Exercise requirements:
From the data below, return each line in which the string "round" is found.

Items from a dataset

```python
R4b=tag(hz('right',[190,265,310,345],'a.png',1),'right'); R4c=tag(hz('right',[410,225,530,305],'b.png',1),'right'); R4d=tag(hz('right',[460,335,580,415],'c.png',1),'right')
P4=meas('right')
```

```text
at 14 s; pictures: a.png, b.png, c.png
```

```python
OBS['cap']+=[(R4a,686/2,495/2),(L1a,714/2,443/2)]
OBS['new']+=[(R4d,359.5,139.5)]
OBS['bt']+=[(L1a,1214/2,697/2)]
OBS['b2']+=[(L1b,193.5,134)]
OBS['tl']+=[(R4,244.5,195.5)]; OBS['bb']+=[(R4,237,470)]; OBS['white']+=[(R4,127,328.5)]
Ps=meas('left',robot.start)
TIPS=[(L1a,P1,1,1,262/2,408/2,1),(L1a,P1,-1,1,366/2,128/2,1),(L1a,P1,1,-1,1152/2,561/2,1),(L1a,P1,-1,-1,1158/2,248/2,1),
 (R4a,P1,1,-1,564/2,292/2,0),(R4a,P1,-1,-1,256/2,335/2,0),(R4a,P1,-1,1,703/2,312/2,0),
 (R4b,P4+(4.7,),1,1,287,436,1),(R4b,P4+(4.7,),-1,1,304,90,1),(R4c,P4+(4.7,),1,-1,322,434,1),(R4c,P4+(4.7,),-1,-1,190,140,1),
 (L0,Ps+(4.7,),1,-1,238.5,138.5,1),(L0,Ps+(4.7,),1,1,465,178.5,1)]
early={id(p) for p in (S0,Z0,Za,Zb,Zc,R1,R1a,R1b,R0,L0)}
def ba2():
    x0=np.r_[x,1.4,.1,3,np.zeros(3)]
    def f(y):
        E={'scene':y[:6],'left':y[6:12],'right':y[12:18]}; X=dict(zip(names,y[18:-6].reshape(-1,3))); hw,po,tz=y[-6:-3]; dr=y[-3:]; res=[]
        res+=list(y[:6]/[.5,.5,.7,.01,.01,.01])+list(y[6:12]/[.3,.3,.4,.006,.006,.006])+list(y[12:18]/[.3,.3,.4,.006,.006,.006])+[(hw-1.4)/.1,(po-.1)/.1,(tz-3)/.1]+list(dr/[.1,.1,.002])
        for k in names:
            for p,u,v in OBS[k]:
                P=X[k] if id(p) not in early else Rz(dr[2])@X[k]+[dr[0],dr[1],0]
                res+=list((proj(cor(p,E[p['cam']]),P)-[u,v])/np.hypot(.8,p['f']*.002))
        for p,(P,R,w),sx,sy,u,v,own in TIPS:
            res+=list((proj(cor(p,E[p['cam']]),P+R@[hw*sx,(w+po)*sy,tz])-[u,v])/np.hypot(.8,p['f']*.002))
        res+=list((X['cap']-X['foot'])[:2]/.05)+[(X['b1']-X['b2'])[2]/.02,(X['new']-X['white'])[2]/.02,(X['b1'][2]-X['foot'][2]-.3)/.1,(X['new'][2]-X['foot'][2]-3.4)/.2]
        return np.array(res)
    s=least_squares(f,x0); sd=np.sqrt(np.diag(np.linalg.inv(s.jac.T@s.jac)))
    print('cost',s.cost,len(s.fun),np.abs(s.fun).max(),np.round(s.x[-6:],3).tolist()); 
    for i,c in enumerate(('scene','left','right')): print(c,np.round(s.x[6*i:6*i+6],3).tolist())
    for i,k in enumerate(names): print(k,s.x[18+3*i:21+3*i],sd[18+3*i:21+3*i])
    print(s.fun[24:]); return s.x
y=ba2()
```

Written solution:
    print('cost',s.cost,len(s.fun),np.abs(s.fun).max(),np.round(s.x[-6:],3).tolist()); 
    for i,c in enumerate(('scene','left','right')): print(c,np.round(s.x[6*i:6*i+6],3).tolist())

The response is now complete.